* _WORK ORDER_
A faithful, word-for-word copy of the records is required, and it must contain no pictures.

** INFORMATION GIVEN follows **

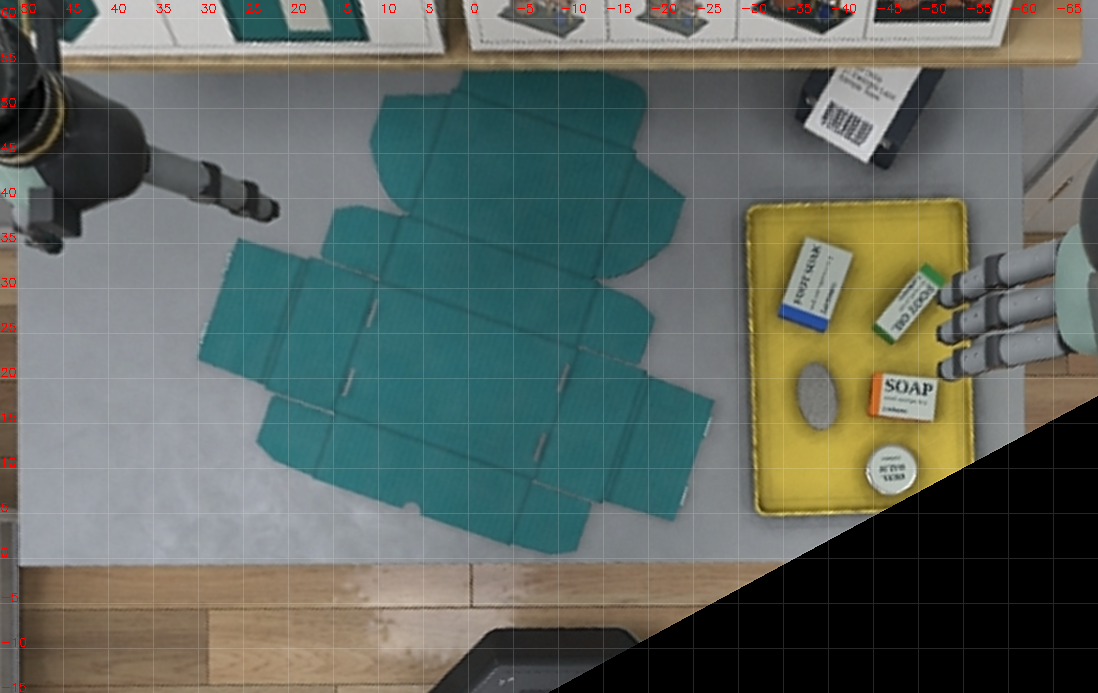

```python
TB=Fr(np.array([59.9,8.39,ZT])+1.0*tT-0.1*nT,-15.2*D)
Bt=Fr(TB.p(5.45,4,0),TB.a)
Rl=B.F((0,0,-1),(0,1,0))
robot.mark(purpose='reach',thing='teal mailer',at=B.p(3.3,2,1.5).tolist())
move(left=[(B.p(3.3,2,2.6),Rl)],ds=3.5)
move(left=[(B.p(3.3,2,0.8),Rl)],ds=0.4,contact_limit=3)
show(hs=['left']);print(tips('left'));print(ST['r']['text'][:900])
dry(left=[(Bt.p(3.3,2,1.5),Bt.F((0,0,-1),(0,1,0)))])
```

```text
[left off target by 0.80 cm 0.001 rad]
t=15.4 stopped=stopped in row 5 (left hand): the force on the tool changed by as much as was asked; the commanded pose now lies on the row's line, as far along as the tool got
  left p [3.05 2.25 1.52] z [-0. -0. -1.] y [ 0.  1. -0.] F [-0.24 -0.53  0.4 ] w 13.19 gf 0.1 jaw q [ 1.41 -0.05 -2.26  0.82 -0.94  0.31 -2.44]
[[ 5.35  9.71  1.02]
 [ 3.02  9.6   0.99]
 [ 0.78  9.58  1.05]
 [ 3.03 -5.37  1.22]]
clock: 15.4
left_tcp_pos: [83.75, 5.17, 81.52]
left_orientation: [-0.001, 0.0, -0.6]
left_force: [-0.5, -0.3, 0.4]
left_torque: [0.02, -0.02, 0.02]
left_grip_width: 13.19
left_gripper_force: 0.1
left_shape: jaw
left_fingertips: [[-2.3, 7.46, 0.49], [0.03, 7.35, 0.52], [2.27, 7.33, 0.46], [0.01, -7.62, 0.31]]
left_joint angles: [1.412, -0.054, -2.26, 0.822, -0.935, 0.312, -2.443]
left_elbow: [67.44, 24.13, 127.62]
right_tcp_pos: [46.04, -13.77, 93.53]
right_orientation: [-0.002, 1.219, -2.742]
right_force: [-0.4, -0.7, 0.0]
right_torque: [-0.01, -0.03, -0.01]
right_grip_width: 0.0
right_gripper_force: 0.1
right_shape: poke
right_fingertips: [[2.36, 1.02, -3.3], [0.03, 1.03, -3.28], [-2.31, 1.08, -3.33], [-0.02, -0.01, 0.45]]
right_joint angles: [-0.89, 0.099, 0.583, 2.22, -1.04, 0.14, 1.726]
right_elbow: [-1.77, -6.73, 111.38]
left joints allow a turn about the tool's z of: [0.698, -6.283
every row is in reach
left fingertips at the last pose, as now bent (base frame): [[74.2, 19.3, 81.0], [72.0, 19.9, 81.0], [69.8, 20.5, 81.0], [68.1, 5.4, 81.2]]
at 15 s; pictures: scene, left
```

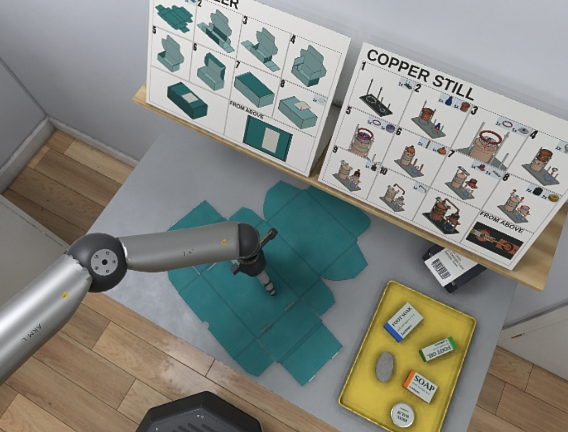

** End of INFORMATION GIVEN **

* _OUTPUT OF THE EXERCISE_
```python
TB=Fr(np.array([59.9,8.39,ZT])+1.0*tT-0.1*nT,-15.2*D)
Bt=Fr(TB.p(5.45,4,0),TB.a)
Rl=B.F((0,0,-1),(0,1,0))
robot.mark(purpose='reach',thing='teal mailer',at=B.p(3.3,2,1.5).tolist())
move(left=[(B.p(3.3,2,2.6),Rl)],ds=3.5)
move(left=[(B.p(3.3,2,0.8),Rl)],ds=0.4,contact_limit=3)
show(hs=['left']);print(tips('left'));print(ST['r']['text'][:900])
dry(left=[(Bt.p(3.3,2,1.5),Bt.F((0,0,-1),(0,1,0)))])
```

```text
[left off target by 0.80 cm 0.001 rad]
t=15.4 stopped=stopped in row 5 (left hand): the force on the tool changed by as much as was asked; the commanded pose now lies on the row's line, as far along as the tool got
  left p [3.05 2.25 1.52] z [-0. -0. -1.] y [ 0.  1. -0.] F [-0.24 -0.53  0.4 ] w 13.19 gf 0.1 jaw q [ 1.41 -0.05 -2.26  0.82 -0.94  0.31 -2.44]
[[ 5.35  9.71  1.02]
 [ 3.02  9.6   0.99]
 [ 0.78  9.58  1.05]
 [ 3.03 -5.37  1.22]]
clock: 15.4
left_tcp_pos: [83.75, 5.17, 81.52]
left_orientation: [-0.001, 0.0, -0.6]
left_force: [-0.5, -0.3, 0.4]
left_torque: [0.02, -0.02, 0.02]
left_grip_width: 13.19
left_gripper_force: 0.1
left_shape: jaw
left_fingertips: [[-2.3, 7.46, 0.49], [0.03, 7.35, 0.52], [2.27, 7.33, 0.46], [0.01, -7.62, 0.31]]
left_joint angles: [1.412, -0.054, -2.26, 0.822, -0.935, 0.312, -2.443]
left_elbow: [67.44, 24.13, 127.62]
right_tcp_pos: [46.04, -13.77, 93.53]
right_orientation: [-0.002, 1.219, -2.742]
right_force: [-0.4, -0.7, 0.0]
right_torque: [-0.01, -0.03, -0.01]
right_grip_width: 0.0
right_gripper_force: 0.1
right_shape: poke
right_fingertips: [[2.36, 1.02, -3.3], [0.03, 1.03, -3.28], [-2.31, 1.08, -3.33], [-0.02, -0.01, 0.45]]
right_joint angles: [-0.89, 0.099, 0.583, 2.22, -1.04, 0.14, 1.726]
right_elbow: [-1.77, -6.73, 111.38]
left joints allow a turn about the tool's z of: [0.698, -6.283
every row is in reach
left fingertips at the last pose, as now bent (base frame): [[74.2, 19.3, 81.0], [72.0, 19.9, 81.0], [69.8, 20.5, 81.0], [68.1, 5.4, 81.2]]
at 15 s; pictures: scene, left
```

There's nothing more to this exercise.